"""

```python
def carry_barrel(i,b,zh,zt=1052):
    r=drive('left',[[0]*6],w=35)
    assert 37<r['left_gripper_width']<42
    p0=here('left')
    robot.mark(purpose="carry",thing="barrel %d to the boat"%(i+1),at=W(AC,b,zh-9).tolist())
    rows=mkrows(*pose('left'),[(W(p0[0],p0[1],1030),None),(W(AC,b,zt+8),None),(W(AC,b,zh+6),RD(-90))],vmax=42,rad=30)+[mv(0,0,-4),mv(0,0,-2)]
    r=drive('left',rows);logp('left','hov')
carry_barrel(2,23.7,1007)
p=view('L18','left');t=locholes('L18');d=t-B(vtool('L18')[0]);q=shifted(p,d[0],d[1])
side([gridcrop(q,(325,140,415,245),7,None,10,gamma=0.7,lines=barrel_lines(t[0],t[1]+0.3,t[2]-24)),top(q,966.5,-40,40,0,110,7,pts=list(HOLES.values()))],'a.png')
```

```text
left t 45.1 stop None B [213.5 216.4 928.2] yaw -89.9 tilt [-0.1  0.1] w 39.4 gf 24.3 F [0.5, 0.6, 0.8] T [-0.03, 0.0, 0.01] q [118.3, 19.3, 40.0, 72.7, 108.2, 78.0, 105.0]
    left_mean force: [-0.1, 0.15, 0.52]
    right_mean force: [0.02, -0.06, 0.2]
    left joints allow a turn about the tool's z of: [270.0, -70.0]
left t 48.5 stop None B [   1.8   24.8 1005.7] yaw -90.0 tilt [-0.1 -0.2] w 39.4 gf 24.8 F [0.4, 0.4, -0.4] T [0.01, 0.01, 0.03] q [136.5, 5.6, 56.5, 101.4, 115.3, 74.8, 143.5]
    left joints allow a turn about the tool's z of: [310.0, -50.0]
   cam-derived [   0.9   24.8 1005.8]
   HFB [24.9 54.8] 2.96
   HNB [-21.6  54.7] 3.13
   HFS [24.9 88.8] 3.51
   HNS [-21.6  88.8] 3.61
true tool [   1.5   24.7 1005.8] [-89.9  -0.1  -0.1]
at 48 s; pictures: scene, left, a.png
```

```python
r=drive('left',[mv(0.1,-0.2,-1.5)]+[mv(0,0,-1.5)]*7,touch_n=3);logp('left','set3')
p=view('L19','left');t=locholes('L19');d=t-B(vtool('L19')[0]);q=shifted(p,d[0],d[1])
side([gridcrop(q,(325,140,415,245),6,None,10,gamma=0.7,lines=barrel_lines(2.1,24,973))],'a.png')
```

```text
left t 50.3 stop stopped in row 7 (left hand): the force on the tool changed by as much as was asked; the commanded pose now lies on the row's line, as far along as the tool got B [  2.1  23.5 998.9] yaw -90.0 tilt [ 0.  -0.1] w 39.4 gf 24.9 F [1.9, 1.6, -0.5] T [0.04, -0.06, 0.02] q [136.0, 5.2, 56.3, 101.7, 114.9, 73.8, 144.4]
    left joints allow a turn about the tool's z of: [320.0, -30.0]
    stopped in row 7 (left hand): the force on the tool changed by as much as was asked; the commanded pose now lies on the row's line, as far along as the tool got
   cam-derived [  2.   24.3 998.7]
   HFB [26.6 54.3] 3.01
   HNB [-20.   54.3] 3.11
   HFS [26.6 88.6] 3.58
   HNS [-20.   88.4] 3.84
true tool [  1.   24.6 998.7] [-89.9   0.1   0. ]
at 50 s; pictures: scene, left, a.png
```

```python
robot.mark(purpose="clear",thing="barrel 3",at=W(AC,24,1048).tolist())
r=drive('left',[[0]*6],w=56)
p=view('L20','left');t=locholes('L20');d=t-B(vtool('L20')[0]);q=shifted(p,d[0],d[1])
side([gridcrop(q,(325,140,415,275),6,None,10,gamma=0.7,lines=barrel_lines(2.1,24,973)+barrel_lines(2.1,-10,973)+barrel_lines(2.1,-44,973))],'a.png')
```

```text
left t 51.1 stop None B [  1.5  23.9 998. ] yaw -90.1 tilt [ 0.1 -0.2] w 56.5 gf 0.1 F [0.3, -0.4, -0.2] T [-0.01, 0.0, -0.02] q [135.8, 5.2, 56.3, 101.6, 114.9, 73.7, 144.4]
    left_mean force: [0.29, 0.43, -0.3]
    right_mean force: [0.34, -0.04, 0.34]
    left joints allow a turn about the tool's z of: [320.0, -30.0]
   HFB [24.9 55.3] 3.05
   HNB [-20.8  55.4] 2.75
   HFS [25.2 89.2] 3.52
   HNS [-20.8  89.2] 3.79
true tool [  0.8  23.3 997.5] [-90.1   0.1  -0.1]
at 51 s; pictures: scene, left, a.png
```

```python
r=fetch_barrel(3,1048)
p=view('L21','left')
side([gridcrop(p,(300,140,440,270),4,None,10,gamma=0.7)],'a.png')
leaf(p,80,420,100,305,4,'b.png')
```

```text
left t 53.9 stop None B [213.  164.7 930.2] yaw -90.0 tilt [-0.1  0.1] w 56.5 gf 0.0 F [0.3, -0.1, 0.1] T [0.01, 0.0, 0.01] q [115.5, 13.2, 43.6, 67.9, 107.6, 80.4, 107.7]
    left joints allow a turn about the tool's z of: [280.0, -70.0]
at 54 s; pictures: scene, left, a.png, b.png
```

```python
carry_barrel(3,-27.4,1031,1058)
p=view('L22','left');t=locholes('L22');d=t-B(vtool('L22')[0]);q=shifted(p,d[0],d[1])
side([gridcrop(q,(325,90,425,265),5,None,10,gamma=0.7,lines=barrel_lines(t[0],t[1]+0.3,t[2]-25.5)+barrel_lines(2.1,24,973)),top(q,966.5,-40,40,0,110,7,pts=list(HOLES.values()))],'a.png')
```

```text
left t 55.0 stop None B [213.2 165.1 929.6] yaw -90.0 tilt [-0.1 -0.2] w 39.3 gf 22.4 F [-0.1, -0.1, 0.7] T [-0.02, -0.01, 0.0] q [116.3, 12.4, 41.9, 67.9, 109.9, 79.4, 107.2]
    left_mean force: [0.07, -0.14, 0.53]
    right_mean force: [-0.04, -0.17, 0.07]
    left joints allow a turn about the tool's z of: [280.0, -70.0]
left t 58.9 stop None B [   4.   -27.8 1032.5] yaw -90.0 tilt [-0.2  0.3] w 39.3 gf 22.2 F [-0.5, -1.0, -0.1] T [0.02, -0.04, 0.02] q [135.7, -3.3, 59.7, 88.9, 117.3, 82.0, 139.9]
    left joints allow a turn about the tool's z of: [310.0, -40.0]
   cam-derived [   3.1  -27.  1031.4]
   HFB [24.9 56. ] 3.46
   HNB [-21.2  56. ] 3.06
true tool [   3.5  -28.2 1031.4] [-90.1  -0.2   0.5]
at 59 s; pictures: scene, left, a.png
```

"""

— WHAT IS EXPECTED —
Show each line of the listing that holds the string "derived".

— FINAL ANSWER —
   cam-derived [   0.9   24.8 1005.8]
   cam-derived [  2.   24.3 998.7]
   cam-derived [   3.1  -27.  1031.4]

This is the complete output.